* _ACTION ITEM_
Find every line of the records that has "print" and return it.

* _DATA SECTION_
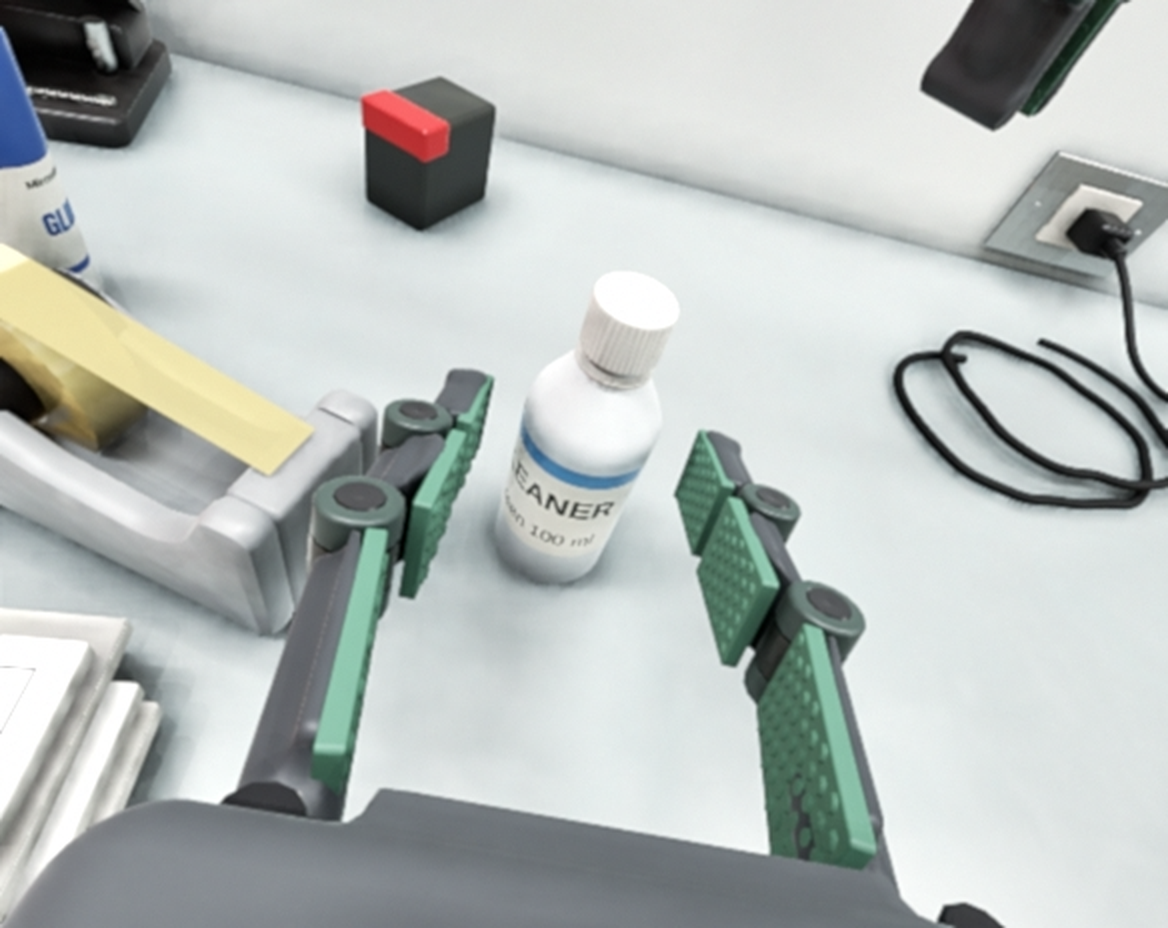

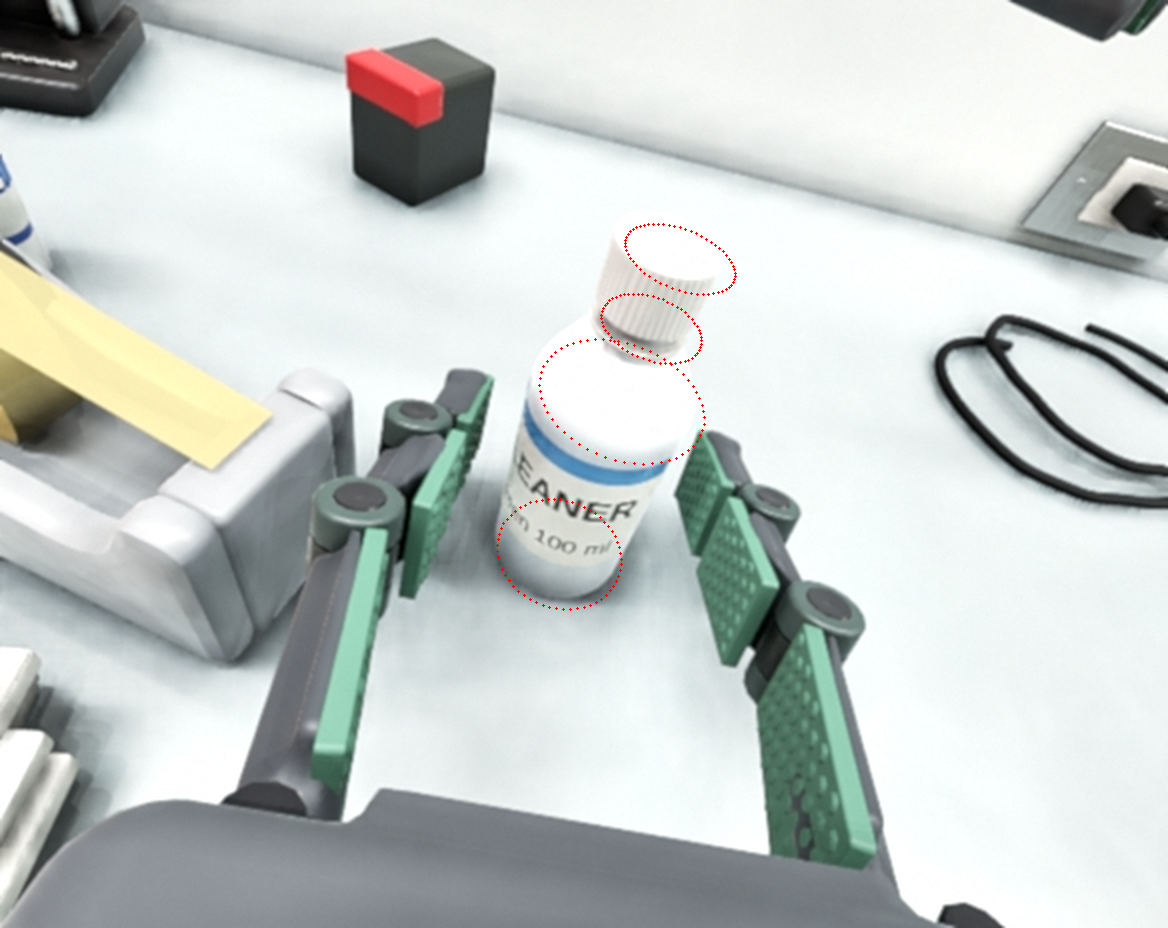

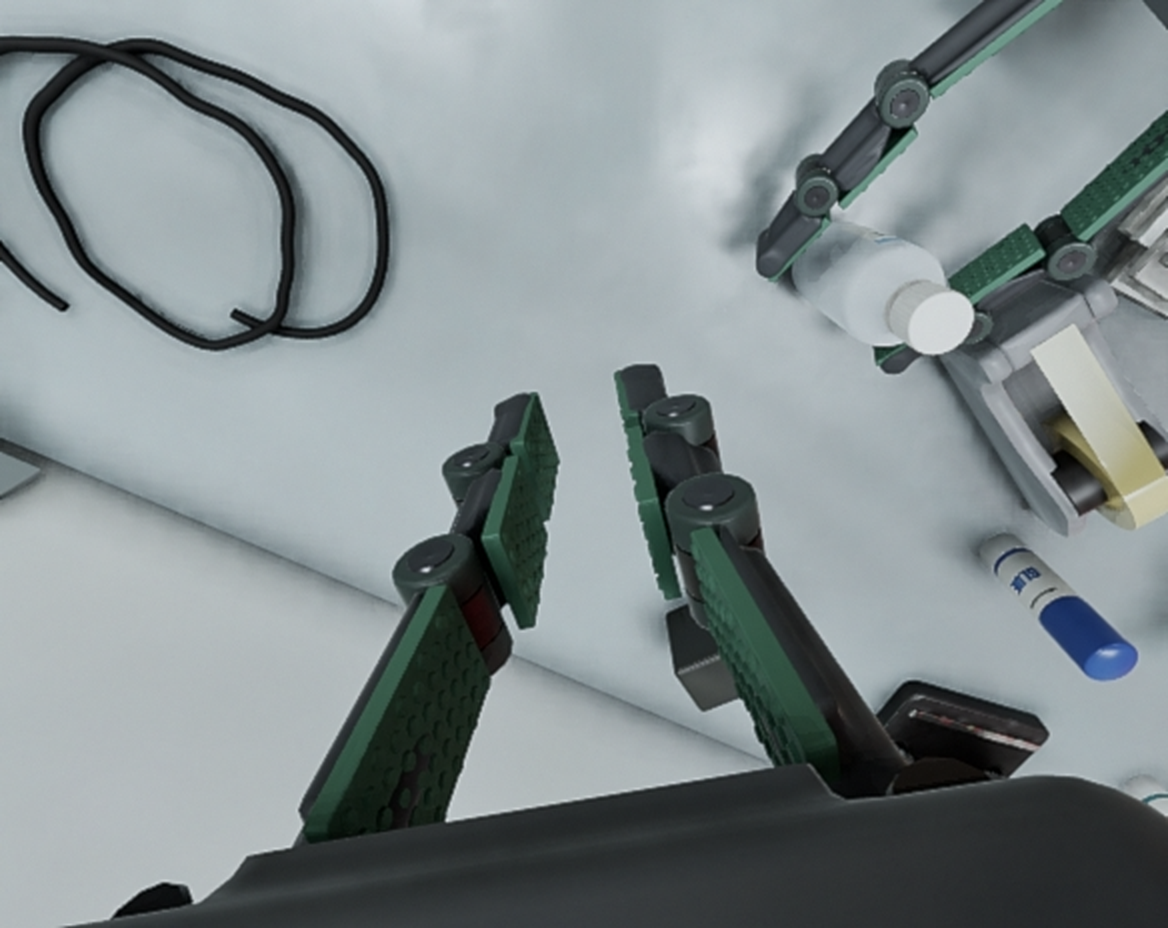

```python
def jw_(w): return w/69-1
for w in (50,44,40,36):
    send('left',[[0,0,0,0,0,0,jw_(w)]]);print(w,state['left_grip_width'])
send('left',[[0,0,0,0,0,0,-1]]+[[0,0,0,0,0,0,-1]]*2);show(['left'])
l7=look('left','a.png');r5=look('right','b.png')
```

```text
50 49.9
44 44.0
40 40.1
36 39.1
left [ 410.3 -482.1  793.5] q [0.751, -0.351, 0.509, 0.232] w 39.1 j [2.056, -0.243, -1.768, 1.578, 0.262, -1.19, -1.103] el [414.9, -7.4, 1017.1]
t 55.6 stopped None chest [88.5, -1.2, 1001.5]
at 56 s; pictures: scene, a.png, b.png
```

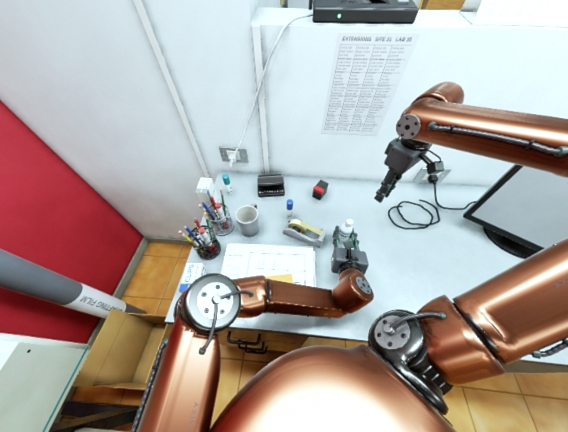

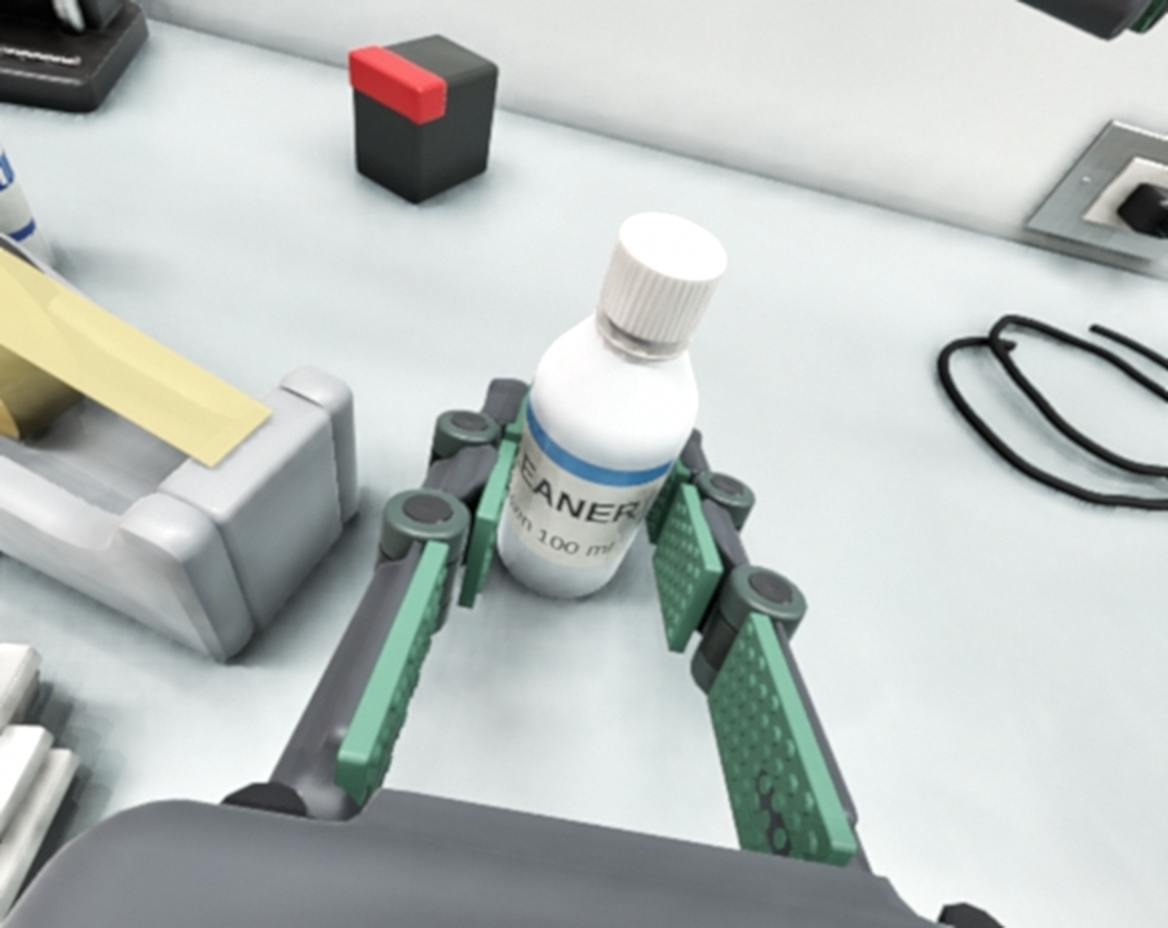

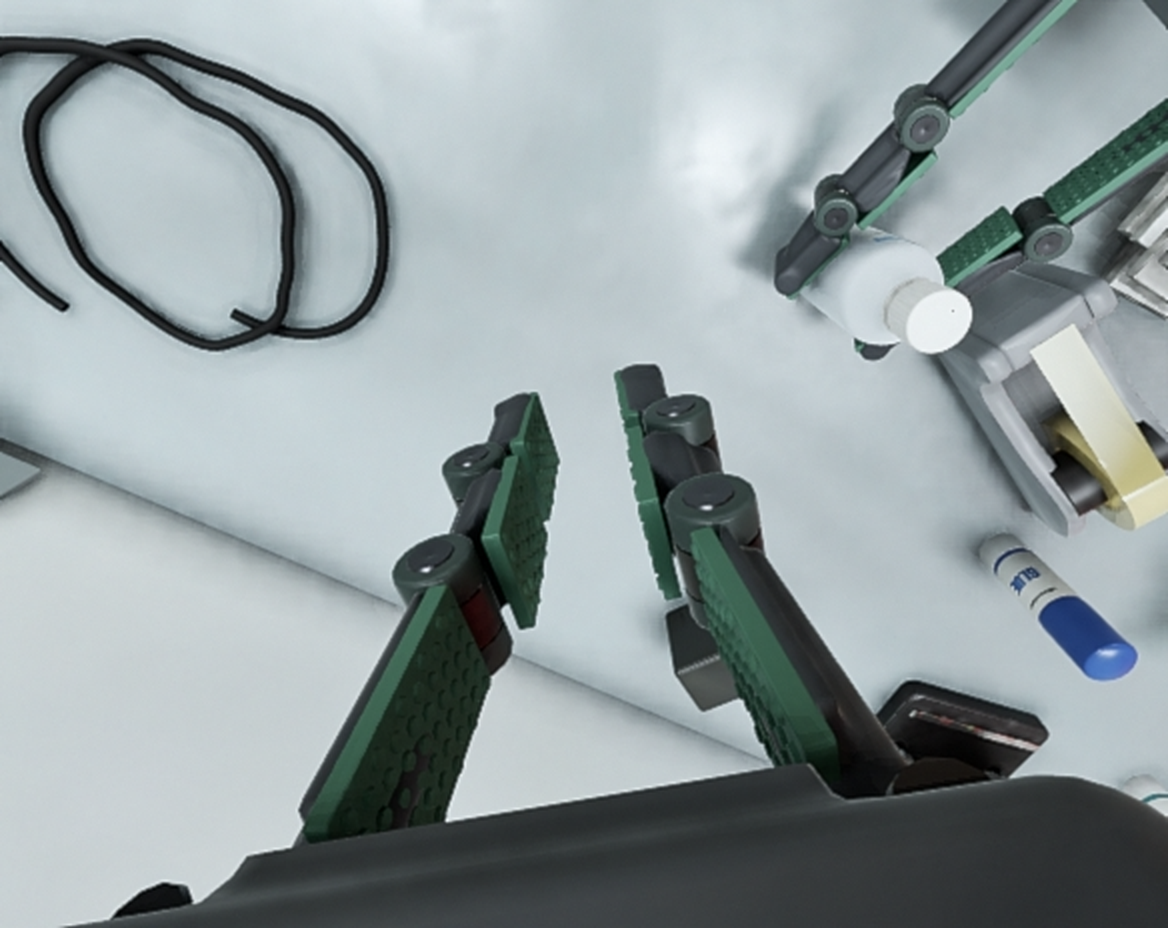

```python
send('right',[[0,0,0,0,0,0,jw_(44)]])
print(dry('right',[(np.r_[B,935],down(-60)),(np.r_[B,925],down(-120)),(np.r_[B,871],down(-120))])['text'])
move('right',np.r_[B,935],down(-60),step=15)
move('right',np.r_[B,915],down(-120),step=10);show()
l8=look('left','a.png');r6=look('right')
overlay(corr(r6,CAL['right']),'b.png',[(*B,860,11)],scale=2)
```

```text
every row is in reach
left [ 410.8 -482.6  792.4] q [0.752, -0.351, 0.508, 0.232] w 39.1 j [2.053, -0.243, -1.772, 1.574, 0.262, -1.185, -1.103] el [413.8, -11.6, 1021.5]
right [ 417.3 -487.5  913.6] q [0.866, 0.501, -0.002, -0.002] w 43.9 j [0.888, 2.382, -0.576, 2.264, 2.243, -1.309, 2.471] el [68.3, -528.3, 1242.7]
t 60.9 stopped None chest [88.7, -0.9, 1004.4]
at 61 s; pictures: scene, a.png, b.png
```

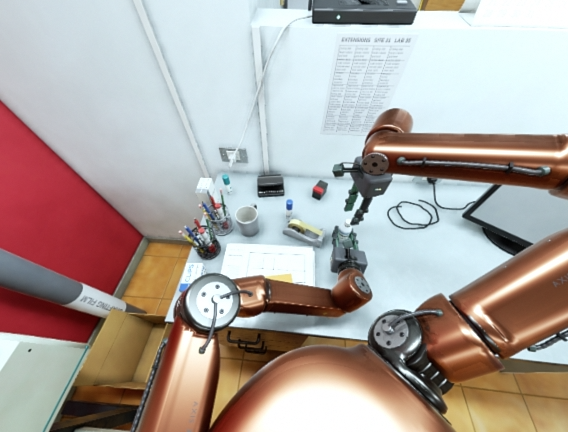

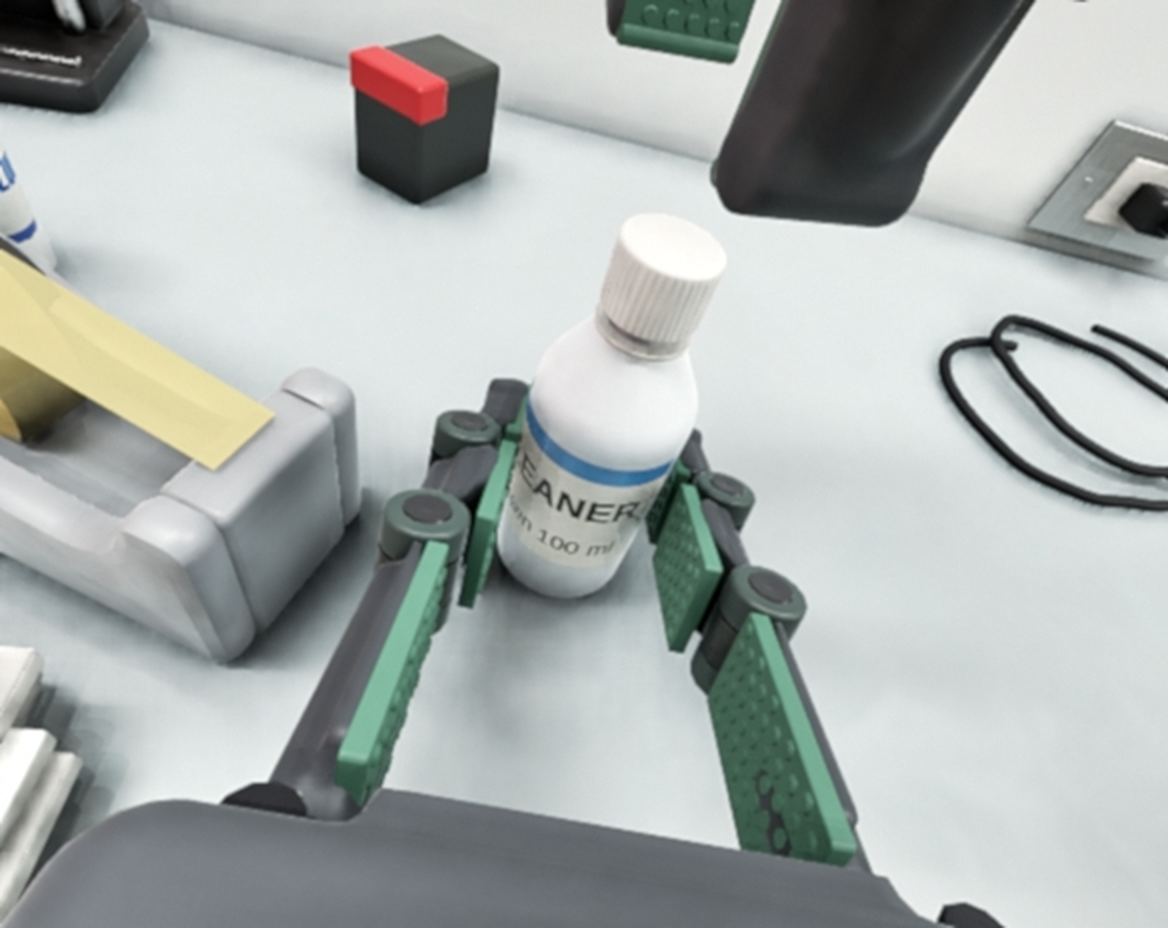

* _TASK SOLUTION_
    send('left',[[0,0,0,0,0,0,jw_(w)]]);print(w,state['left_grip_width'])
print(dry('right',[(np.r_[B,935],down(-60)),(np.r_[B,925],down(-120)),(np.r_[B,871],down(-120))])['text'])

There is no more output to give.